Let's take a value of $2^k$ and $p\#$, such that $2^k < p\#$ (but for the lowest possible $p$).
As $p\#$ I understand primorial (product of the first $p$ primes).
We have:
k p k / p
64 16 4.000000
128 21 6.095238
256 34 7.529412
512 58 8.827586
1024 104 9.846154
2048 187 10.951872
4096 342 11.976608
8192 630 13.003175
16384 1169 14.015398
32768 2181 15.024301
65536 4090 16.023472
131072 7699 17.024549
262144 14543 18.025442
The first line means that:
$2^{64} < 16\#$
Can we prove that:
$$\lim_{k\to\infty} \frac{k}{p} = \infty$$
?
It boils down to the fact that $p_n/n \to \infty$, where $p_n$ is the $n^{\text{th}}$ prime. Let us define
$$g(n) = \prod_{m = 1}^n p_m$$
(you denoted that by $n\#$, but the more common use of that notation is different) and
$$h(k) = \min \{ n \in \mathbb{N} : g(n) > 2^k\}.$$
Then we have
$$\log g(n) = \sum_{m = 1}^n \log p_m = \vartheta(p_n)$$
with the first Chebyshev function $\vartheta$. The prime number theorem is $\vartheta(x) \sim x$. Since $\log$ is monotonically increasing, we have
$$g(n) > 2^k \iff \log g(n) > k\log 2,$$
so
$$p_{h(k)} \sim k\log 2.$$
Furthermore, $p_n \sim n\log n$ by the prime number theorem, which yields
$$h(k)\cdot \log h(k) \sim k\log 2$$
and therefore (using $\log h(k) \sim \log k$, which follows from the above)
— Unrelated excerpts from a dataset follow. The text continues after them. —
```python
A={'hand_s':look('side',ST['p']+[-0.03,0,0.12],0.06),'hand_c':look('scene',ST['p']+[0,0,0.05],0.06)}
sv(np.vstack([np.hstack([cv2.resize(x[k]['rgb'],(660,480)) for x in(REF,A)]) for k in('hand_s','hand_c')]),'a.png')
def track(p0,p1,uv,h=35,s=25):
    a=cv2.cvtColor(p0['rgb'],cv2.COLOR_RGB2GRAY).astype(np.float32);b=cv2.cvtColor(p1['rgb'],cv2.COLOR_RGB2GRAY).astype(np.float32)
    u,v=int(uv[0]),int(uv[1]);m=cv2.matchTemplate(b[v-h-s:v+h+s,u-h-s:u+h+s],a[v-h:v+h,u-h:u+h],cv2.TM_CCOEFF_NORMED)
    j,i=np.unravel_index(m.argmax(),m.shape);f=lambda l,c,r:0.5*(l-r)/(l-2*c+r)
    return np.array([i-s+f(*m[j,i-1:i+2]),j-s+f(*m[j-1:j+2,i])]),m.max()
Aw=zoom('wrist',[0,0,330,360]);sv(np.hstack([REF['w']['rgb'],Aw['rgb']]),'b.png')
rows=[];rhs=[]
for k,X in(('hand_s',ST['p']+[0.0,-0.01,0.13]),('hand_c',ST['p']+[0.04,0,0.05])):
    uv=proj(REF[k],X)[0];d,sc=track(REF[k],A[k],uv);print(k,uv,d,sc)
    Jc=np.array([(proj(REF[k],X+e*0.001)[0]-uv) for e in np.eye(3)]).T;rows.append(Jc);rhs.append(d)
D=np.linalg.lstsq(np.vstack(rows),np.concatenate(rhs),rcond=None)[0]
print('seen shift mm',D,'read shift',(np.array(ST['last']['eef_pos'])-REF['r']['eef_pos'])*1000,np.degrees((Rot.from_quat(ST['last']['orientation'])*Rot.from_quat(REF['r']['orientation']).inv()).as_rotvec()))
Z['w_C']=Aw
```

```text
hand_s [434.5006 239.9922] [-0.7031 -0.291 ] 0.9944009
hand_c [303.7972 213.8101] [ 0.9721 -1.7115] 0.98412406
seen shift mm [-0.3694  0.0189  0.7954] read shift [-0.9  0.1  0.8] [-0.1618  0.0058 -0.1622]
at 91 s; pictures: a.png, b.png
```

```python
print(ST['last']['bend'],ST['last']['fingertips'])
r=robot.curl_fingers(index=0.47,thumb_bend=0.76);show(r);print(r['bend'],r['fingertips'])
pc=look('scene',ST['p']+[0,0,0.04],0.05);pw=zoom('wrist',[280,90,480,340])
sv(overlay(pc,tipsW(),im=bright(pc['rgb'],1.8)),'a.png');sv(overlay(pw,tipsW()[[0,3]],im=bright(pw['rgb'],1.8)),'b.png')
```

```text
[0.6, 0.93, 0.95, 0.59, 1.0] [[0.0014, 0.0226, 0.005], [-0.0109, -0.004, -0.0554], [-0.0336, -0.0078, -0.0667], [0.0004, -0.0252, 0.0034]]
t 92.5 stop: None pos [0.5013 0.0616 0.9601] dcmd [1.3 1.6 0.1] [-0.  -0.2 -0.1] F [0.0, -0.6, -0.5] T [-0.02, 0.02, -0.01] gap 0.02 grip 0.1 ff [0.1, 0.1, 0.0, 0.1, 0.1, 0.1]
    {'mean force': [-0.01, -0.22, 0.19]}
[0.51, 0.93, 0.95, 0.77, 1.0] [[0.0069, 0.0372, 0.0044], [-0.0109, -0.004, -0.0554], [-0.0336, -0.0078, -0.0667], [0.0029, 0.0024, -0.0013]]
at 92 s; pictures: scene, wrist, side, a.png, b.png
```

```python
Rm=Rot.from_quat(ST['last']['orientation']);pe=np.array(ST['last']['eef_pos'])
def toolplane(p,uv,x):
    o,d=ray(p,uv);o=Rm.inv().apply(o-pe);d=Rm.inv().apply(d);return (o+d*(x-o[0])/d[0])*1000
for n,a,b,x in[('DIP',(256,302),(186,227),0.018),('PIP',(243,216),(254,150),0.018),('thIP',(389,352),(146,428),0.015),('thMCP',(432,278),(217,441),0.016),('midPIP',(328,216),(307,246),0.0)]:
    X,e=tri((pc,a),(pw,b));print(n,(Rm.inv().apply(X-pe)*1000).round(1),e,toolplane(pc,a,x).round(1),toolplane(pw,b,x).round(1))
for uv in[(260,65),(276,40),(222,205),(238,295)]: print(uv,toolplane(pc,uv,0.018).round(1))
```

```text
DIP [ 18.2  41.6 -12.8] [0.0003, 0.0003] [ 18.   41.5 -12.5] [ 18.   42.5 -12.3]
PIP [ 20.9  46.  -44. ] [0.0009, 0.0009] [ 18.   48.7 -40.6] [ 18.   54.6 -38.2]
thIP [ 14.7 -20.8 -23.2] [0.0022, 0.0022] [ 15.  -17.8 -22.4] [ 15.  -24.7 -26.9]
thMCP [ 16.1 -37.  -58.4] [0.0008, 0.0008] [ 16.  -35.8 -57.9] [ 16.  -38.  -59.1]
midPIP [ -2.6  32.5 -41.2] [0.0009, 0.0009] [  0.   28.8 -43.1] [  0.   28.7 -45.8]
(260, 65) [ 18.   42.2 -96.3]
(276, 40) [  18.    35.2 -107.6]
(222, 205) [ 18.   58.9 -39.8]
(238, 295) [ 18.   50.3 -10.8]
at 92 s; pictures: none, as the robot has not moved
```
$$\frac{k}{h(k)} \sim \frac{\log h(k)}{\log 2} \sim \frac{\log k}{\log 2}.\tag{$\ast$}$$
Since you used $k = 2^m$ in your programme, it's easy to compare the experimental results with the theory. It starts out with a large relative difference - $\frac{2^6}{h(2^6)} = 4$ instead of the $6$ predicted by the asymptotic equivalence $(\ast)$ - but gets better. For $k = 2^9$ we are already decently close - $8.83$ vs. $9$ - and for $k = 2^m$ with $m \geqslant 11$ the matches are already pretty good.